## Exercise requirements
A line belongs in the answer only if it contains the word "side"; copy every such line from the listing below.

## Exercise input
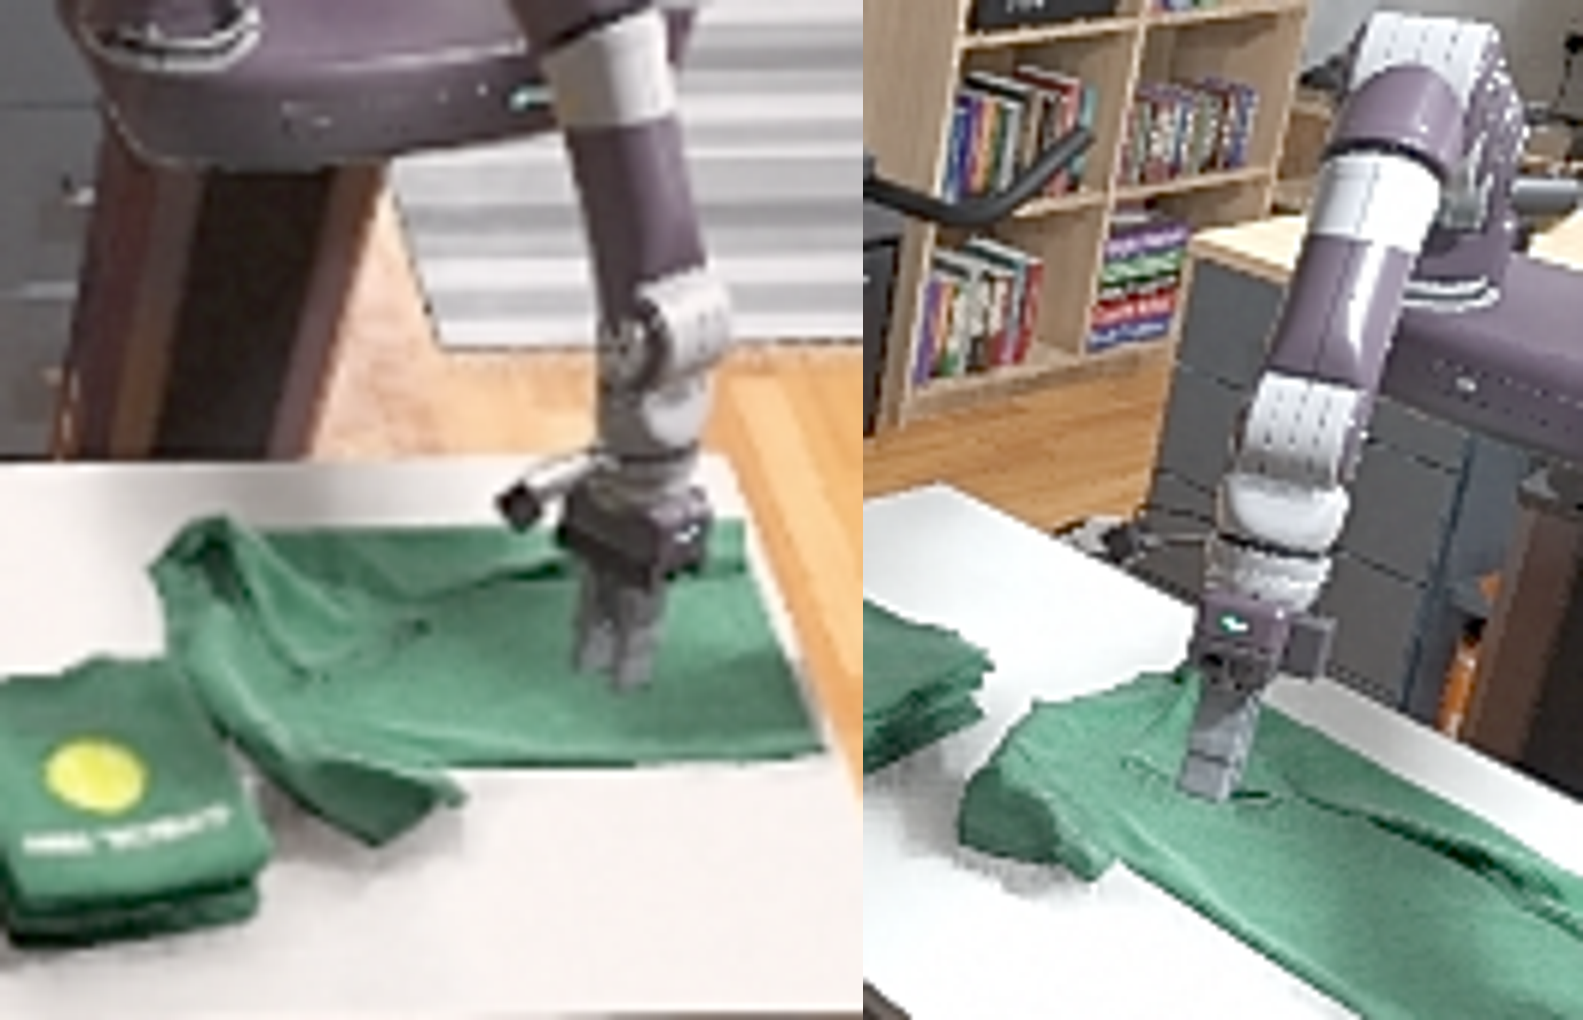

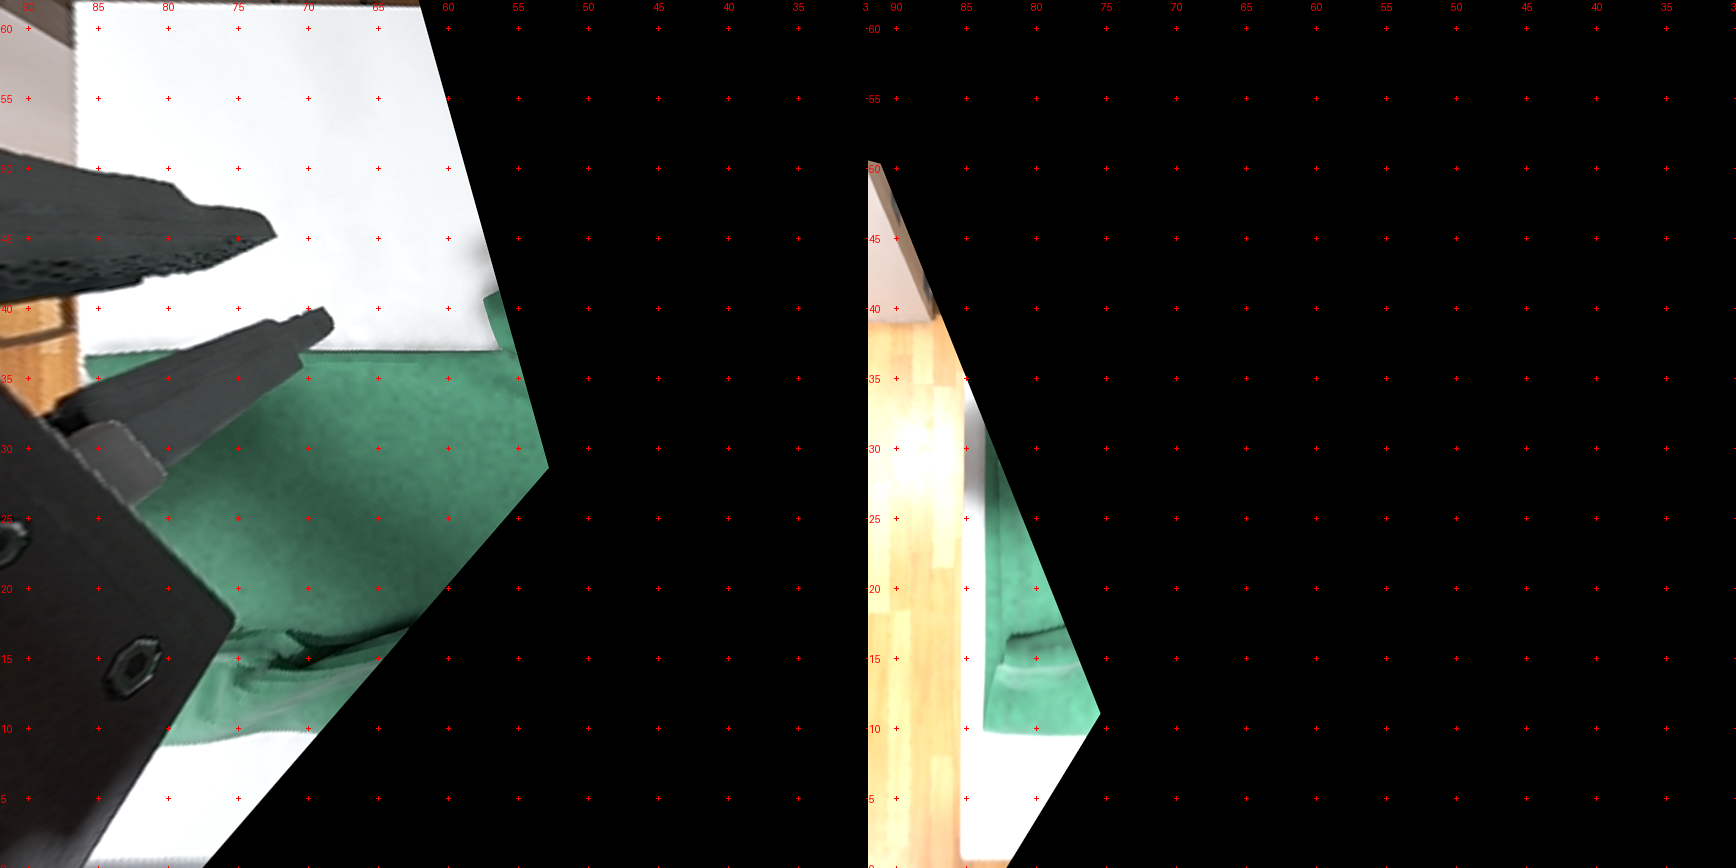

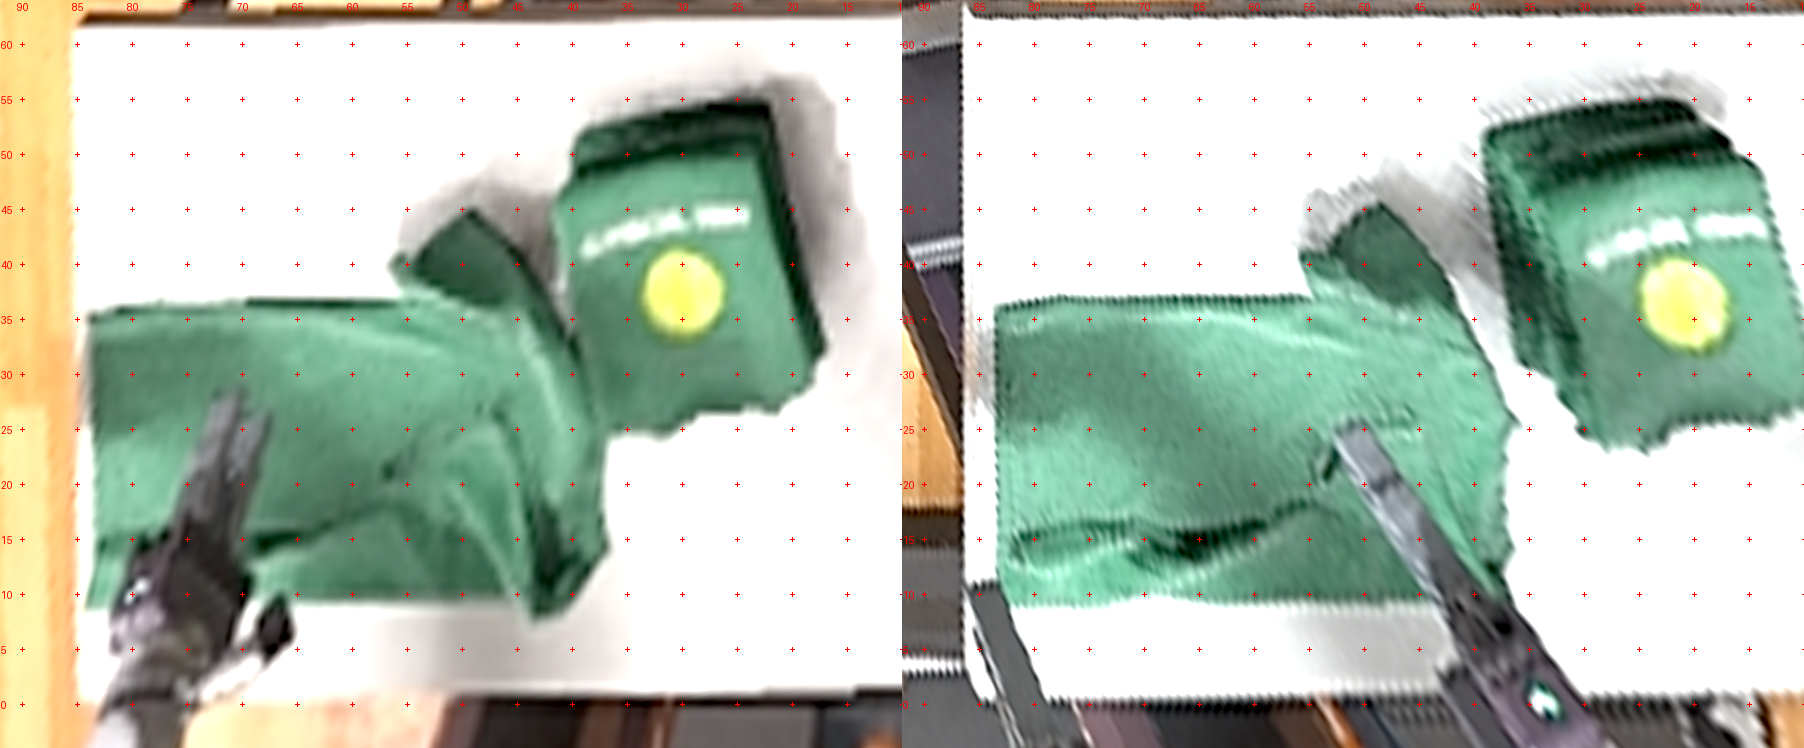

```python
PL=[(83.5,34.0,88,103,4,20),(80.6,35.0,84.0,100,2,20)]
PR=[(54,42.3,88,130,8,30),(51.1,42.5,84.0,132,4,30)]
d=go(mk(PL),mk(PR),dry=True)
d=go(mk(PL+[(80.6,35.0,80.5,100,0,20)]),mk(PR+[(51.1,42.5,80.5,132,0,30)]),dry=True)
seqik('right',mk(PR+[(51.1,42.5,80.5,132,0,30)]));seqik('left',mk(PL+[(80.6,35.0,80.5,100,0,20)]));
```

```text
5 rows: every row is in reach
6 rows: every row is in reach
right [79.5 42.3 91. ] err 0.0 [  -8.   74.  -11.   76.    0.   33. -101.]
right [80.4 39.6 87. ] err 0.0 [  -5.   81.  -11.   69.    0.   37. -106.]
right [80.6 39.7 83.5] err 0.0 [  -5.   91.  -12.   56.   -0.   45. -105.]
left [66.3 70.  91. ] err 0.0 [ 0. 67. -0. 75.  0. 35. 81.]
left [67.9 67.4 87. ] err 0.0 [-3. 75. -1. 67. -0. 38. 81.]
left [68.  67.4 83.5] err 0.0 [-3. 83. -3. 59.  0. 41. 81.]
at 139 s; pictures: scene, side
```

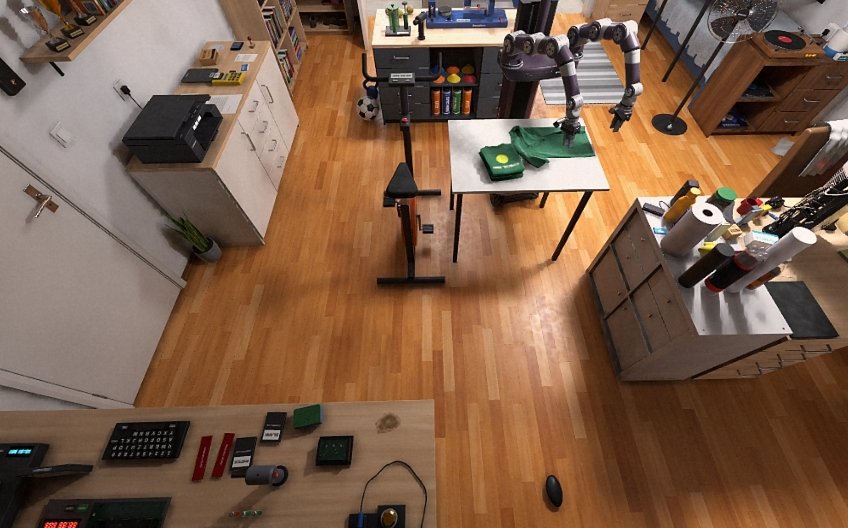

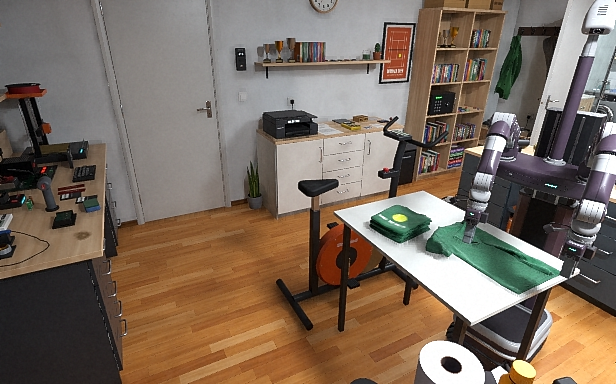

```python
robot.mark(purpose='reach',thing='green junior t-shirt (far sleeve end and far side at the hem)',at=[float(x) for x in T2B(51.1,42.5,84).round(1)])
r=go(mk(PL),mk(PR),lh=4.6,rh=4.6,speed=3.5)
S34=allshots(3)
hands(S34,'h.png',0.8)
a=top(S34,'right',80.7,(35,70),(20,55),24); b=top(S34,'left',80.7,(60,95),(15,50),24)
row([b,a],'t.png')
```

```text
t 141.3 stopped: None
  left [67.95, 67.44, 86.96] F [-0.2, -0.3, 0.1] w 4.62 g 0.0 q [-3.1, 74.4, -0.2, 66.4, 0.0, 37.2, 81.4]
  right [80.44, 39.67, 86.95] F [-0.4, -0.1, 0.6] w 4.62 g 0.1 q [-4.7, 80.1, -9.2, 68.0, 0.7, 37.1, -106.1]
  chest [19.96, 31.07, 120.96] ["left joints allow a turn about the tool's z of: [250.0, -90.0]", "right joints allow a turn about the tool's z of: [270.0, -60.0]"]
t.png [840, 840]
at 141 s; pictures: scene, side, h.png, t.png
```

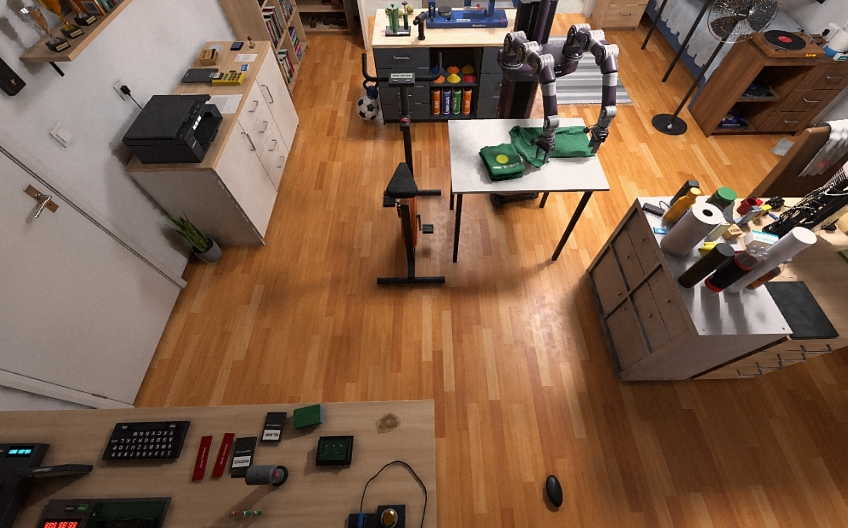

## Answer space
at 139 s; pictures: scene, side
robot.mark(purpose='reach',thing='green junior t-shirt (far sleeve end and far side at the hem)',at=[float(x) for x in T2B(51.1,42.5,84).round(1)])
at 141 s; pictures: scene, side, h.png, t.png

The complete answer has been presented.